Она уже успела забыть, что бывает так больно. Она уже успела спрятать в своей памяти все прошлые ранения, раскрасившие ее тело новыми шрамами, поверх затейливой сети старых, рожденных псионикой. В памяти - спрятала, но каждый раз, отмываясь от запаха гетто, от чужой и своей крови - вспоминала. Под волосами, за правым ухом - толстая и грубая полоса, оставленная металлической трубой, которой ее оглушили в самые первые ее минуты пребывания в гетто. Если бы она тогда не очнулась, не взяла себя в руки и не наваляла ублюдкам, то сейчас, наверное, просто не была бы. Под левой грудью, на ребрах - косая линия от лезвия, что должно было вонзиться, но лишь рассекло плоть до самых костей, потому что она успела отклониться в сторону, уводя удар на скользящий. Именно после этой раны в ее куртке появились вшитые щитки, а в глазах - новая порция злости. На спине - продольные полосы, скрещивающиеся между собой. Это заживало дольше всего, потому что ей не позволено было воспользоваться медикаментами, кроме обеззараживающего порошка, засыхающего на ранах безобразной коркой. Вырванный пулей кусок мяса на бедре. Проткнутая стеклом ступня. Ожоги, порезы, лопнувшая кожа. Она устала считать их. Она помнит каждую частичку мозаики-боли, составляющей ее жизнь. Она была бы рада все это забыть. И вот снова - больно. И вот опять - только бы добраться до своих, суметь проскочить-проковылять по улицам, не привлекая к себе внимания, потому что слишком многие заходят пнуть недобитого Богомола.
Лицо - белая маска, еще белее чем обычно, в синеву, в серый пепел. На щеках - черные дорожки потекшей краски, которой она подводит глаза, превращая свое лицо в лик фарфоровой куклы.

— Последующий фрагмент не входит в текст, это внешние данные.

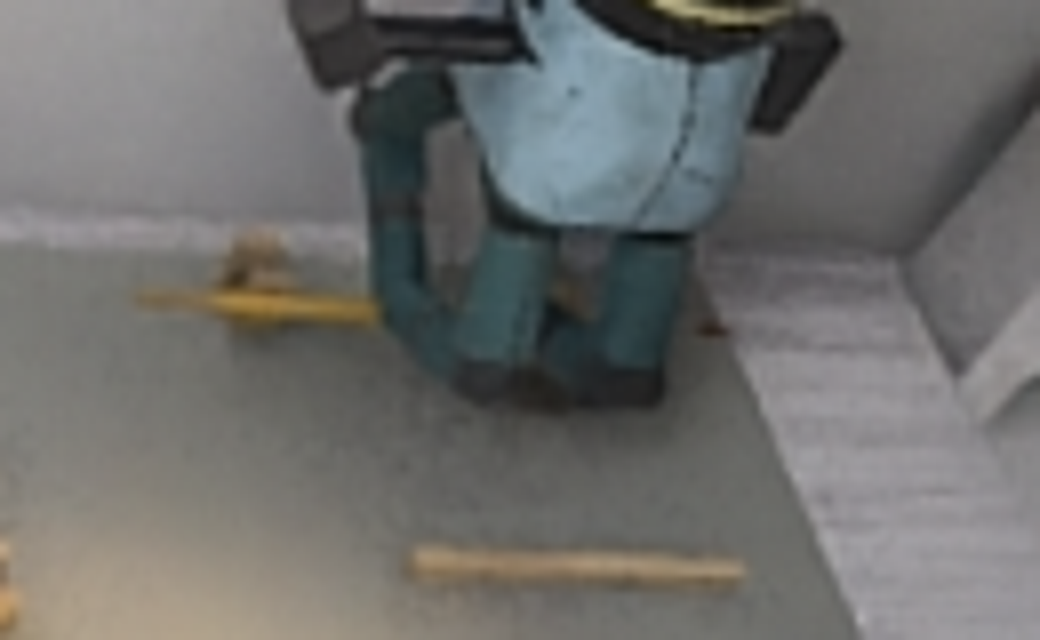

Она даже не понимает, что слезы текут. Просто перед глазами все расплывается, просто больно. Просто вместо отзыва на блокпосте с губ слетает всхлип, а уже потом - нужные слова. И только тогда ее подхватывают под руки, позволяя упасть. И только тогда она позволяет сознанию покинуть себя ненадолго. Чтобы открыть глаза и застонать не только от боли, но и от осознания, что вляпалась посильнее, чем пару часов назад, когда ее правое бедро и голень превратились в красивые ошметки плоти, как будто пережеванной стаей собак. Потому что видит, кто сегодня занимается раненными. И, право, лучше бы ей сдохнуть по дороге сюда.
- Ма-ла-хи-я, - по слогам, сглатывая вязкую слюну, - Е-ще жив, у-блю-док...
И даже пытается улыбнуться, но лишь кривится от боли, вскрикивает жалобно, как зверек, которого пнули кованным ботинком, вытирает набегающие на глаза слезы. Больно, так больно! И дальше будет хуже, это она точно знает.
Ассистентка, из молоденьких, видимо ученица, «пыльца», срезает с Саманты остатки брюк, отрывает присохшие куски толстой кожи, стаскивает развороченный ботинок. И второй, еще целый. И Сэм не стесняется кричать, прокусывая себе губы до крови. Потому что она вовсе не герой, чтобы терпеть мужественно и корчить из себя бесчувственное нечто. На свою ногу она старается не смотреть. И так понятно, что все очень плохо. Фостер роняет голову на стол, на который ее, бесчувственную, сгрузили, и облизывает пересохшие губы. Воды бы. Или яду.